Advanced Micro Devices
announced the release of the AMD Phenom II X6 processor and AMD 890FX chipset,
intended for high-powered processes such as 3D visualization, on April 27. The
company also announced availability for the AMD Phenom II X6 1090T Black
Edition processor, which it claims as its fastest and most tunable
desktop-processor offering.
“With AMD Phenom II X6 processors, discerning customers can
build an incredible, immersive entertainment system and content creation
powerhouse,” Bob Grim, director of Client Platform Marketing for AMD, wrote in
an April 27 statement. “AMD is answering the call for elite desktop PC
performance and features at an affordable price.”

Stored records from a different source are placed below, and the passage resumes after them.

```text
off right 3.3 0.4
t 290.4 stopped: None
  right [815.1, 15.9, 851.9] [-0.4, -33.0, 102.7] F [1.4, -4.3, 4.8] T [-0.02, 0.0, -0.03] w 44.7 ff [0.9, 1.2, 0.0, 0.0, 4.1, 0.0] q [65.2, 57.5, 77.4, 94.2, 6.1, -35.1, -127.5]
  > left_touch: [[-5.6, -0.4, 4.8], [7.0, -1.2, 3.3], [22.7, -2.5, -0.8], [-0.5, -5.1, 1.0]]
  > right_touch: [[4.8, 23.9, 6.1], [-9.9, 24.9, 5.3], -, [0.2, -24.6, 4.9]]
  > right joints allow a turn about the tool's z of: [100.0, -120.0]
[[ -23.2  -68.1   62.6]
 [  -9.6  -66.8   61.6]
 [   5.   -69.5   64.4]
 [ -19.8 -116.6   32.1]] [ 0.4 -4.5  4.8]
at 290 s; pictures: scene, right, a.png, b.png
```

AMD Phenom II X6 processors have the ability to switch
between Turbo mode, which leverages two or three cores for functions such as
running productivity software, and six real cores for what the company calls
“core-hungry content creation and immersive 3D applications”—because rendering
in three-dimensions is now apparently for more than just movies with
nine-foot-tall, spear-brandishing smurfs.
The AMD Phenom II X6 1090T
processor runs at 3.2GHz and offers a total of 3MB of L2 cache along with 6MB
of L3 cache. The chip offers four processing cores and is built on AMD’s
45-nanometer manufacturing technology. The chip works within a 125-watt thermal
envelope.
The processors work with existing AM3 and AM2+ socket
motherboards, provided for proper BIOS support, and can be paired with AMD
OverDrive 3.2.1 to tune performance. Complementing the AMD Phenom II X6
processor is the AMD 890FX chipset, which “is ready for up to four ATI Radeo HD
graphics cards and award winning ATI EyeFinity multiple-display technology.”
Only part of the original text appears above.